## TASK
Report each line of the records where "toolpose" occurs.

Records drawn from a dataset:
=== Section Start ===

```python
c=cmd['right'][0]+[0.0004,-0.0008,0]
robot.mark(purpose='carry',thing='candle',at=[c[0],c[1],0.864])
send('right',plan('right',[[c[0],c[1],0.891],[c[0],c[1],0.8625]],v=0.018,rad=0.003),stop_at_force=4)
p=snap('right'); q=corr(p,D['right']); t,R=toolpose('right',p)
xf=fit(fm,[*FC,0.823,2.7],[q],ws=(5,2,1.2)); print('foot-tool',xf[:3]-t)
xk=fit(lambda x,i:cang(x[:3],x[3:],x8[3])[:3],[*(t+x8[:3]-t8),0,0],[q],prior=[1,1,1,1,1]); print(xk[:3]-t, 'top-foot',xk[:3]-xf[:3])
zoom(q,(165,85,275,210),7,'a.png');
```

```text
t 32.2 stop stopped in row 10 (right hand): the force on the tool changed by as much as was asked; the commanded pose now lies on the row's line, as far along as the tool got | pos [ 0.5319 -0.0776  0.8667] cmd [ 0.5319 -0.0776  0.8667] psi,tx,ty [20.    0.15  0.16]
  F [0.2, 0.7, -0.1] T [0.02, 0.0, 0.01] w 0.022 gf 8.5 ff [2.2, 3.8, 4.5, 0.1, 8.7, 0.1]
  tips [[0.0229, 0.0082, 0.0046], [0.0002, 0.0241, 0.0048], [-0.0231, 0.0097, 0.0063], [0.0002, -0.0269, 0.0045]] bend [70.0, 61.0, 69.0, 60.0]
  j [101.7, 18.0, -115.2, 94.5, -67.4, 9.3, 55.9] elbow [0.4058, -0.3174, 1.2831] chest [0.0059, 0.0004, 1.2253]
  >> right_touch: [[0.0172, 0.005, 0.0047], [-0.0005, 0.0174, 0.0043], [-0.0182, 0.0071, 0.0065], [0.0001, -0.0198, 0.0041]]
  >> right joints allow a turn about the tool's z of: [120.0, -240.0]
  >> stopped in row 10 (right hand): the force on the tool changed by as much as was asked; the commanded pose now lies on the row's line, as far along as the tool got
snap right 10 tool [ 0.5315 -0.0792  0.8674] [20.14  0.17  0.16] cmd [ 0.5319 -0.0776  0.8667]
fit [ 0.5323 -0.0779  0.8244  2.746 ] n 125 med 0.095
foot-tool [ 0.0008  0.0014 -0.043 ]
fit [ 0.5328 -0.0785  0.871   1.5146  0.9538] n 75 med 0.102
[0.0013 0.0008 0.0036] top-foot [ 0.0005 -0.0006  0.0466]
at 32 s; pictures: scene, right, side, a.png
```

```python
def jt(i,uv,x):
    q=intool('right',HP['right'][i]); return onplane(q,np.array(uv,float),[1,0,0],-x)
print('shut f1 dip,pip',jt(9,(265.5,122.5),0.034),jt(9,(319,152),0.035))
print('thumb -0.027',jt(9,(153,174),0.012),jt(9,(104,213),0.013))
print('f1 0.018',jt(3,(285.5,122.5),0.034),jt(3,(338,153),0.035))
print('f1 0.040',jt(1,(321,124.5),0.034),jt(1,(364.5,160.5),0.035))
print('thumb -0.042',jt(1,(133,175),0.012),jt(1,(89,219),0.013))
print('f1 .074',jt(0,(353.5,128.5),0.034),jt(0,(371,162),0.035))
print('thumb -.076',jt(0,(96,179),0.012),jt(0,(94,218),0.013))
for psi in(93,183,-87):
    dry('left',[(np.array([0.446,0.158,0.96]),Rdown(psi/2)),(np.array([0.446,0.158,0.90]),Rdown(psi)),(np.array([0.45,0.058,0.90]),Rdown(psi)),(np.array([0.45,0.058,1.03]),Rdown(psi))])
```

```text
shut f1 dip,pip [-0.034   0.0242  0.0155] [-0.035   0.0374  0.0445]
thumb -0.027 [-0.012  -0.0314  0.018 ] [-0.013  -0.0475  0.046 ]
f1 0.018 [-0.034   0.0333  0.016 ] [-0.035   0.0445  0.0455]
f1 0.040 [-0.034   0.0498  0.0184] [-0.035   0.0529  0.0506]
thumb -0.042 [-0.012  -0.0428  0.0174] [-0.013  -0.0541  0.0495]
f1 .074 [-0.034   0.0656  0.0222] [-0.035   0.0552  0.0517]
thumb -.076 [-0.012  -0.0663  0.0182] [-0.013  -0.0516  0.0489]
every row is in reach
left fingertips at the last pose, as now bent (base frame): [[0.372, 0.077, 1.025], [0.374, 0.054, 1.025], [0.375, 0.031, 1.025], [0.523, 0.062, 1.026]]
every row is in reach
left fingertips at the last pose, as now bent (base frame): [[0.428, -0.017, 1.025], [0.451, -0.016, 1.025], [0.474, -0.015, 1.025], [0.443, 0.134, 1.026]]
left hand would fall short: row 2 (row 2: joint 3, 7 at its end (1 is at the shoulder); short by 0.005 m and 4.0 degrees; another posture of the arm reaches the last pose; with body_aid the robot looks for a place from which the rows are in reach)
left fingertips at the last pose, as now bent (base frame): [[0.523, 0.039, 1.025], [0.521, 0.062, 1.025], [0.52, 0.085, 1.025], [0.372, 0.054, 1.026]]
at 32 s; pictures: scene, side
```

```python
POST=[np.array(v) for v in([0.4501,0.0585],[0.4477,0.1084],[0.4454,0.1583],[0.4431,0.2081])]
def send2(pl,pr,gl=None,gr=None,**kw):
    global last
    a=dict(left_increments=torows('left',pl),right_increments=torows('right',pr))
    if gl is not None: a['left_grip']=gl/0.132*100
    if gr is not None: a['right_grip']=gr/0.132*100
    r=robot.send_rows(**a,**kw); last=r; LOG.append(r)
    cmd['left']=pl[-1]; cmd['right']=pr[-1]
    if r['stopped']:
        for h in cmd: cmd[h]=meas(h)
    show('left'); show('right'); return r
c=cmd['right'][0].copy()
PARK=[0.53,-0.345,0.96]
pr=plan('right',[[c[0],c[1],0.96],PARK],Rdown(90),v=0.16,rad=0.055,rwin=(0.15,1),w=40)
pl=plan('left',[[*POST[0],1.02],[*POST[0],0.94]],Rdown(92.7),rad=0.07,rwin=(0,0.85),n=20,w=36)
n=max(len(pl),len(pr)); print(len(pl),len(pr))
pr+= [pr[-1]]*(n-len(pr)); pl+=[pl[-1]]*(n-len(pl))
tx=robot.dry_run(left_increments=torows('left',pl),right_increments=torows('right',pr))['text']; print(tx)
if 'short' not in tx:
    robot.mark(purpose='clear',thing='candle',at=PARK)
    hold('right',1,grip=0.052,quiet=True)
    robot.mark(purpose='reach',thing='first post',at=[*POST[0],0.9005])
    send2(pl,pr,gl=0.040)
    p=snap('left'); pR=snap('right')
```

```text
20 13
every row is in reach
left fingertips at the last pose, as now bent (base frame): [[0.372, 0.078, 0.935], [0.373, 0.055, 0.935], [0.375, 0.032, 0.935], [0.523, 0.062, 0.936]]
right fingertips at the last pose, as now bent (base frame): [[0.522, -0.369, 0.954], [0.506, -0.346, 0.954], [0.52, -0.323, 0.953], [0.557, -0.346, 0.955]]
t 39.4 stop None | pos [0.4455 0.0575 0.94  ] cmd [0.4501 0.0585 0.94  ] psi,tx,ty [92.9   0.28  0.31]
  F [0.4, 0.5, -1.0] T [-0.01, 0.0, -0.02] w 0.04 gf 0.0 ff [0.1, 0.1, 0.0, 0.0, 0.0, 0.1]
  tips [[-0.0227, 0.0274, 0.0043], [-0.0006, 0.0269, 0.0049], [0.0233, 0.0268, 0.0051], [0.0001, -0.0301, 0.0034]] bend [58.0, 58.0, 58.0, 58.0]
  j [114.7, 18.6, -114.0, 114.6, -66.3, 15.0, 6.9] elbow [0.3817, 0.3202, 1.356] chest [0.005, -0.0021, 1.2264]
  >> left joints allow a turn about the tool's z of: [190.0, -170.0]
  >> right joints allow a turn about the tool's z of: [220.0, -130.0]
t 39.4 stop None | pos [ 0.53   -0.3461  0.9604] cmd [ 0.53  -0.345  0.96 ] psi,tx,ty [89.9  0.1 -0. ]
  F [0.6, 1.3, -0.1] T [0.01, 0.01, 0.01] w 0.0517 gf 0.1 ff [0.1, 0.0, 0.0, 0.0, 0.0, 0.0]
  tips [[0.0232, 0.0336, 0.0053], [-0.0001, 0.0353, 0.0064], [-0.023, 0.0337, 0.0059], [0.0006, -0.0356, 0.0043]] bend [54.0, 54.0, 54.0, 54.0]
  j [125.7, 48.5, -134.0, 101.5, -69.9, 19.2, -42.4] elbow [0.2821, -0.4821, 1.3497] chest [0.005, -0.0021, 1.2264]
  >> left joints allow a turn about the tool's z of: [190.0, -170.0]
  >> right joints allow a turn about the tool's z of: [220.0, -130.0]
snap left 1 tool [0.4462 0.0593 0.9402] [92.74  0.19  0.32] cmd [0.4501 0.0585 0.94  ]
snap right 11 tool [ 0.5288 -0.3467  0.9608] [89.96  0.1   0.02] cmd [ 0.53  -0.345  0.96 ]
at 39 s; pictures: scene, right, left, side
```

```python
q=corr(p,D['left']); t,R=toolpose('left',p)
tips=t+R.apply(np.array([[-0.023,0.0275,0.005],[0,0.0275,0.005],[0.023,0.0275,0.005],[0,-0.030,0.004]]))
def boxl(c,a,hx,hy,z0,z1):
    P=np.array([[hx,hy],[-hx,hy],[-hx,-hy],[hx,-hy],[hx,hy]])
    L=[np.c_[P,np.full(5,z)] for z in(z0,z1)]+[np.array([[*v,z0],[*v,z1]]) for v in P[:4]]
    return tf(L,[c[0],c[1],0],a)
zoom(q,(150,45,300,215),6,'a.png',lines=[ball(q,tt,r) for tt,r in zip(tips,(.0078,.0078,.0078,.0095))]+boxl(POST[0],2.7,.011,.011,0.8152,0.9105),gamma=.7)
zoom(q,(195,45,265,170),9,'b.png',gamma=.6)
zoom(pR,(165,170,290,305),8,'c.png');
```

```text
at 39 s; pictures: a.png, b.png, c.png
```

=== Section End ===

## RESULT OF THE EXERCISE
p=snap('right'); q=corr(p,D['right']); t,R=toolpose('right',p)
q=corr(p,D['left']); t,R=toolpose('left',p)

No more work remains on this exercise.